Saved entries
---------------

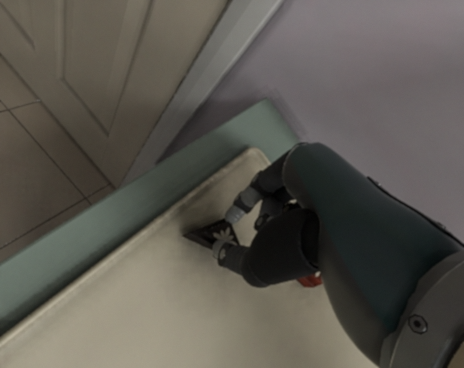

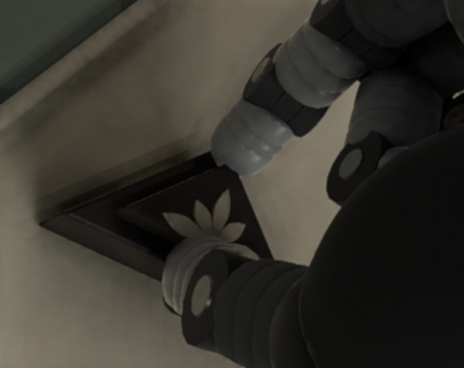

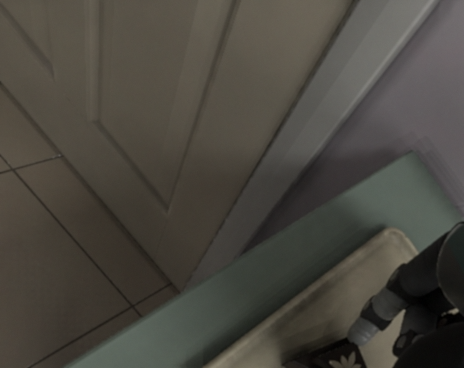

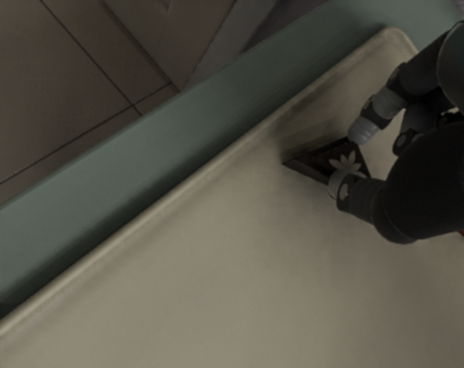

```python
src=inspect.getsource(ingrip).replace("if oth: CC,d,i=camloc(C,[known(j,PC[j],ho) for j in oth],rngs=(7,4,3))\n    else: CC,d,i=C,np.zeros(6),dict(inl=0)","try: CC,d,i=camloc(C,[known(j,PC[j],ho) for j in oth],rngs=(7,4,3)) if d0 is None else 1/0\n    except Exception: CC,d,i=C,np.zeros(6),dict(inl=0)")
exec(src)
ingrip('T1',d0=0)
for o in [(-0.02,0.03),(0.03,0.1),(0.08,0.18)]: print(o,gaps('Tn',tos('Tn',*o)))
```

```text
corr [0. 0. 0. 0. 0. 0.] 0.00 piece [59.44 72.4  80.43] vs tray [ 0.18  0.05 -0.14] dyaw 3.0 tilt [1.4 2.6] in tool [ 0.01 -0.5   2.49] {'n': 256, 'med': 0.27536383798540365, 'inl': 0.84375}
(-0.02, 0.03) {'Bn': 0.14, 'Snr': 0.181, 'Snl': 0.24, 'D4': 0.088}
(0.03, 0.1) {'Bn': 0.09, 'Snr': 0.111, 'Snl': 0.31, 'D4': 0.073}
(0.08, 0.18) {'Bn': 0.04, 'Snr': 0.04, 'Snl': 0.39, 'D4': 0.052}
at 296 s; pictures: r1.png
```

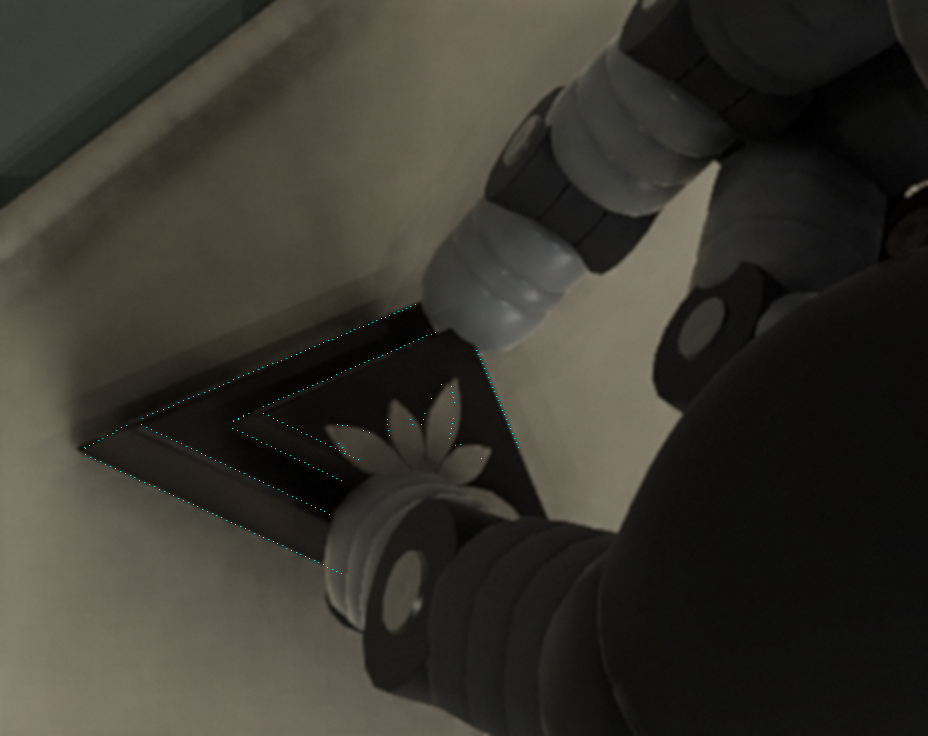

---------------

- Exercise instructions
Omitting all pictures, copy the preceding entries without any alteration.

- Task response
```python
src=inspect.getsource(ingrip).replace("if oth: CC,d,i=camloc(C,[known(j,PC[j],ho) for j in oth],rngs=(7,4,3))\n    else: CC,d,i=C,np.zeros(6),dict(inl=0)","try: CC,d,i=camloc(C,[known(j,PC[j],ho) for j in oth],rngs=(7,4,3)) if d0 is None else 1/0\n    except Exception: CC,d,i=C,np.zeros(6),dict(inl=0)")
exec(src)
ingrip('T1',d0=0)
for o in [(-0.02,0.03),(0.03,0.1),(0.08,0.18)]: print(o,gaps('Tn',tos('Tn',*o)))
```

```text
corr [0. 0. 0. 0. 0. 0.] 0.00 piece [59.44 72.4  80.43] vs tray [ 0.18  0.05 -0.14] dyaw 3.0 tilt [1.4 2.6] in tool [ 0.01 -0.5   2.49] {'n': 256, 'med': 0.27536383798540365, 'inl': 0.84375}
(-0.02, 0.03) {'Bn': 0.14, 'Snr': 0.181, 'Snl': 0.24, 'D4': 0.088}
(0.03, 0.1) {'Bn': 0.09, 'Snr': 0.111, 'Snl': 0.31, 'D4': 0.073}
(0.08, 0.18) {'Bn': 0.04, 'Snr': 0.04, 'Snl': 0.39, 'D4': 0.052}
at 296 s; pictures: r1.png
```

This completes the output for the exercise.